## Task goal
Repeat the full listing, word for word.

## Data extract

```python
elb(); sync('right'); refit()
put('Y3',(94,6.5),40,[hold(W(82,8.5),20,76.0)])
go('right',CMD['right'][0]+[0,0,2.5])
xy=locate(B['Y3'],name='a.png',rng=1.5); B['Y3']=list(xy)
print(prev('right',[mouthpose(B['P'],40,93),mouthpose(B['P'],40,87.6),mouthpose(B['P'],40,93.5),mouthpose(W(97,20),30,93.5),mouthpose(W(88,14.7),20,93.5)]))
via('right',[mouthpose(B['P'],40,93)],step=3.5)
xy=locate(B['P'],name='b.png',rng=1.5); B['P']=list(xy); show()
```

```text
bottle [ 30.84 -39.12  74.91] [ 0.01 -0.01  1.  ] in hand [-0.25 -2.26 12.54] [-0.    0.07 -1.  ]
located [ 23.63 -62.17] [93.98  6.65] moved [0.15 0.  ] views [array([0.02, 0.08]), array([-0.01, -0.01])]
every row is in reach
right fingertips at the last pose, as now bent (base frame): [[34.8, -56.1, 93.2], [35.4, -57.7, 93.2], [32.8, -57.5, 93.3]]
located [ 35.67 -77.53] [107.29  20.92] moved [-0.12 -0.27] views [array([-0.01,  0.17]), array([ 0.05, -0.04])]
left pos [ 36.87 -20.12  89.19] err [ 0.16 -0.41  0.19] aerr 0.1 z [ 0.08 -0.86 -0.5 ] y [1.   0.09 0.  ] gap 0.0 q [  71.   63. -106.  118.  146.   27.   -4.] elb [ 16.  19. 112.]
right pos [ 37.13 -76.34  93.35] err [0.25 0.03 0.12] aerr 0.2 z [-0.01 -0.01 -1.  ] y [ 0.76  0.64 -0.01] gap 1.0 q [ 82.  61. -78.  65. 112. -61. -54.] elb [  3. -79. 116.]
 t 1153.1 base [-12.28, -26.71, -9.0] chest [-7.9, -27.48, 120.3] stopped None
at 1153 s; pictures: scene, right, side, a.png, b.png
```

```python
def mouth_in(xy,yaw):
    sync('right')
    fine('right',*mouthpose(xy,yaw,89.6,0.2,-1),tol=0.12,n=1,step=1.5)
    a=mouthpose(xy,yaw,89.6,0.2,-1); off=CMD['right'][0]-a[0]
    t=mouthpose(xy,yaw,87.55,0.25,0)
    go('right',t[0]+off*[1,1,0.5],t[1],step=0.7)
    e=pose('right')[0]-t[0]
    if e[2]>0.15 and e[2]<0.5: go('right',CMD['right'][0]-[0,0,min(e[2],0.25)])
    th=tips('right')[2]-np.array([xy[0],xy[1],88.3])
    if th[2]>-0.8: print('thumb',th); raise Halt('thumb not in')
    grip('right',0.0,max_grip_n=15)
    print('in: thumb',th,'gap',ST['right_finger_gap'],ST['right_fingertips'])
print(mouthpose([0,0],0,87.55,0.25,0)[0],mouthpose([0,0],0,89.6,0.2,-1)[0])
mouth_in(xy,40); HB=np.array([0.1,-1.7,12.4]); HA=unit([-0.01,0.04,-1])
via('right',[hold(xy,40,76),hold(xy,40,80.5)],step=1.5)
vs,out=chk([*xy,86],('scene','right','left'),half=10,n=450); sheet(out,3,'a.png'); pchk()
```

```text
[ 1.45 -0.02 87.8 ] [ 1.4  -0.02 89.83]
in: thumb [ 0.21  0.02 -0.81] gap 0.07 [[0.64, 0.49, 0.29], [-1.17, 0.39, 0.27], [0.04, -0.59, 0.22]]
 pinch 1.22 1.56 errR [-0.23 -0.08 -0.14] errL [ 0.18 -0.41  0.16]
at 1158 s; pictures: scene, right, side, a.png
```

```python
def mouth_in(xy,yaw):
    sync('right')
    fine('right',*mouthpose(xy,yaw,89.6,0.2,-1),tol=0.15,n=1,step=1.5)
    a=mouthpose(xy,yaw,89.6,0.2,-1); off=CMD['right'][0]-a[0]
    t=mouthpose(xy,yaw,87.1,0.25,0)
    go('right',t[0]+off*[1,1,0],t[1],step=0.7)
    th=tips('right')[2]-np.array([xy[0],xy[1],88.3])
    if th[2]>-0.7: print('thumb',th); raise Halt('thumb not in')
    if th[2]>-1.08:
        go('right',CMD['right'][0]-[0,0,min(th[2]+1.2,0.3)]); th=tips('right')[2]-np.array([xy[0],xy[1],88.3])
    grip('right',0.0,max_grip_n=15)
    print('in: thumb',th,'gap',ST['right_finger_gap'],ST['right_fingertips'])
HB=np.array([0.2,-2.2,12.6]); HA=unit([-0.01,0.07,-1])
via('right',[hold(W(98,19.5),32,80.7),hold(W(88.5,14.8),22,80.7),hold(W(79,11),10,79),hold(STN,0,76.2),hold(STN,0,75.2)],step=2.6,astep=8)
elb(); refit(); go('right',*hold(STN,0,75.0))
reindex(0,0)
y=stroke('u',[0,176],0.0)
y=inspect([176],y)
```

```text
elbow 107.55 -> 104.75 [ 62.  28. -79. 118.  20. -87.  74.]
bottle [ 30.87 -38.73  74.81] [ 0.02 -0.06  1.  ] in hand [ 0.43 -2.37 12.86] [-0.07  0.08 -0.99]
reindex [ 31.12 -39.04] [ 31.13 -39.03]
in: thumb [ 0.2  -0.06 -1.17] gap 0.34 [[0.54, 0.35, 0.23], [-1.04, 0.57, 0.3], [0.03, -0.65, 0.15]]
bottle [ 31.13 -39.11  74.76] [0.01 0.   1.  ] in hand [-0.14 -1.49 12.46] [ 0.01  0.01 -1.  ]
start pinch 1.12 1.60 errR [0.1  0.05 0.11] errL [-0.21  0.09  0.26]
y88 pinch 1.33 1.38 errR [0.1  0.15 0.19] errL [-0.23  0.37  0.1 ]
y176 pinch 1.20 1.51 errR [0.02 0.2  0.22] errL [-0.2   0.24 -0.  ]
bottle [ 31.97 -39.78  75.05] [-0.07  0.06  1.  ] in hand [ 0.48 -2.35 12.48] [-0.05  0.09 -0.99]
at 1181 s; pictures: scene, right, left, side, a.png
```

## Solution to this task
```python
elb(); sync('right'); refit()
put('Y3',(94,6.5),40,[hold(W(82,8.5),20,76.0)])
go('right',CMD['right'][0]+[0,0,2.5])
xy=locate(B['Y3'],name='a.png',rng=1.5); B['Y3']=list(xy)
print(prev('right',[mouthpose(B['P'],40,93),mouthpose(B['P'],40,87.6),mouthpose(B['P'],40,93.5),mouthpose(W(97,20),30,93.5),mouthpose(W(88,14.7),20,93.5)]))
via('right',[mouthpose(B['P'],40,93)],step=3.5)
xy=locate(B['P'],name='b.png',rng=1.5); B['P']=list(xy); show()
```

```text
bottle [ 30.84 -39.12  74.91] [ 0.01 -0.01  1.  ] in hand [-0.25 -2.26 12.54] [-0.    0.07 -1.  ]
located [ 23.63 -62.17] [93.98  6.65] moved [0.15 0.  ] views [array([0.02, 0.08]), array([-0.01, -0.01])]
every row is in reach
right fingertips at the last pose, as now bent (base frame): [[34.8, -56.1, 93.2], [35.4, -57.7, 93.2], [32.8, -57.5, 93.3]]
located [ 35.67 -77.53] [107.29  20.92] moved [-0.12 -0.27] views [array([-0.01,  0.17]), array([ 0.05, -0.04])]
left pos [ 36.87 -20.12  89.19] err [ 0.16 -0.41  0.19] aerr 0.1 z [ 0.08 -0.86 -0.5 ] y [1.   0.09 0.  ] gap 0.0 q [  71.   63. -106.  118.  146.   27.   -4.] elb [ 16.  19. 112.]
right pos [ 37.13 -76.34  93.35] err [0.25 0.03 0.12] aerr 0.2 z [-0.01 -0.01 -1.  ] y [ 0.76  0.64 -0.01] gap 1.0 q [ 82.  61. -78.  65. 112. -61. -54.] elb [  3. -79. 116.]
 t 1153.1 base [-12.28, -26.71, -9.0] chest [-7.9, -27.48, 120.3] stopped None
at 1153 s; pictures: scene, right, side, a.png, b.png
```

```python
def mouth_in(xy,yaw):
    sync('right')
    fine('right',*mouthpose(xy,yaw,89.6,0.2,-1),tol=0.12,n=1,step=1.5)
    a=mouthpose(xy,yaw,89.6,0.2,-1); off=CMD['right'][0]-a[0]
    t=mouthpose(xy,yaw,87.55,0.25,0)
    go('right',t[0]+off*[1,1,0.5],t[1],step=0.7)
    e=pose('right')[0]-t[0]
    if e[2]>0.15 and e[2]<0.5: go('right',CMD['right'][0]-[0,0,min(e[2],0.25)])
    th=tips('right')[2]-np.array([xy[0],xy[1],88.3])
    if th[2]>-0.8: print('thumb',th); raise Halt('thumb not in')
    grip('right',0.0,max_grip_n=15)
    print('in: thumb',th,'gap',ST['right_finger_gap'],ST['right_fingertips'])
print(mouthpose([0,0],0,87.55,0.25,0)[0],mouthpose([0,0],0,89.6,0.2,-1)[0])
mouth_in(xy,40); HB=np.array([0.1,-1.7,12.4]); HA=unit([-0.01,0.04,-1])
via('right',[hold(xy,40,76),hold(xy,40,80.5)],step=1.5)
vs,out=chk([*xy,86],('scene','right','left'),half=10,n=450); sheet(out,3,'a.png'); pchk()
```

```text
[ 1.45 -0.02 87.8 ] [ 1.4  -0.02 89.83]
in: thumb [ 0.21  0.02 -0.81] gap 0.07 [[0.64, 0.49, 0.29], [-1.17, 0.39, 0.27], [0.04, -0.59, 0.22]]
 pinch 1.22 1.56 errR [-0.23 -0.08 -0.14] errL [ 0.18 -0.41  0.16]
at 1158 s; pictures: scene, right, side, a.png
```

```python
def mouth_in(xy,yaw):
    sync('right')
    fine('right',*mouthpose(xy,yaw,89.6,0.2,-1),tol=0.15,n=1,step=1.5)
    a=mouthpose(xy,yaw,89.6,0.2,-1); off=CMD['right'][0]-a[0]
    t=mouthpose(xy,yaw,87.1,0.25,0)
    go('right',t[0]+off*[1,1,0],t[1],step=0.7)
    th=tips('right')[2]-np.array([xy[0],xy[1],88.3])
    if th[2]>-0.7: print('thumb',th); raise Halt('thumb not in')
    if th[2]>-1.08:
        go('right',CMD['right'][0]-[0,0,min(th[2]+1.2,0.3)]); th=tips('right')[2]-np.array([xy[0],xy[1],88.3])
    grip('right',0.0,max_grip_n=15)
    print('in: thumb',th,'gap',ST['right_finger_gap'],ST['right_fingertips'])
HB=np.array([0.2,-2.2,12.6]); HA=unit([-0.01,0.07,-1])
via('right',[hold(W(98,19.5),32,80.7),hold(W(88.5,14.8),22,80.7),hold(W(79,11),10,79),hold(STN,0,76.2),hold(STN,0,75.2)],step=2.6,astep=8)
elb(); refit(); go('right',*hold(STN,0,75.0))
reindex(0,0)
y=stroke('u',[0,176],0.0)
y=inspect([176],y)
```

```text
elbow 107.55 -> 104.75 [ 62.  28. -79. 118.  20. -87.  74.]
bottle [ 30.87 -38.73  74.81] [ 0.02 -0.06  1.  ] in hand [ 0.43 -2.37 12.86] [-0.07  0.08 -0.99]
reindex [ 31.12 -39.04] [ 31.13 -39.03]
in: thumb [ 0.2  -0.06 -1.17] gap 0.34 [[0.54, 0.35, 0.23], [-1.04, 0.57, 0.3], [0.03, -0.65, 0.15]]
bottle [ 31.13 -39.11  74.76] [0.01 0.   1.  ] in hand [-0.14 -1.49 12.46] [ 0.01  0.01 -1.  ]
start pinch 1.12 1.60 errR [0.1  0.05 0.11] errL [-0.21  0.09  0.26]
y88 pinch 1.33 1.38 errR [0.1  0.15 0.19] errL [-0.23  0.37  0.1 ]
y176 pinch 1.20 1.51 errR [0.02 0.2  0.22] errL [-0.2   0.24 -0.  ]
bottle [ 31.97 -39.78  75.05] [-0.07  0.06  1.  ] in hand [ 0.48 -2.35 12.48] [-0.05  0.09 -0.99]
at 1181 s; pictures: scene, right, left, side, a.png
```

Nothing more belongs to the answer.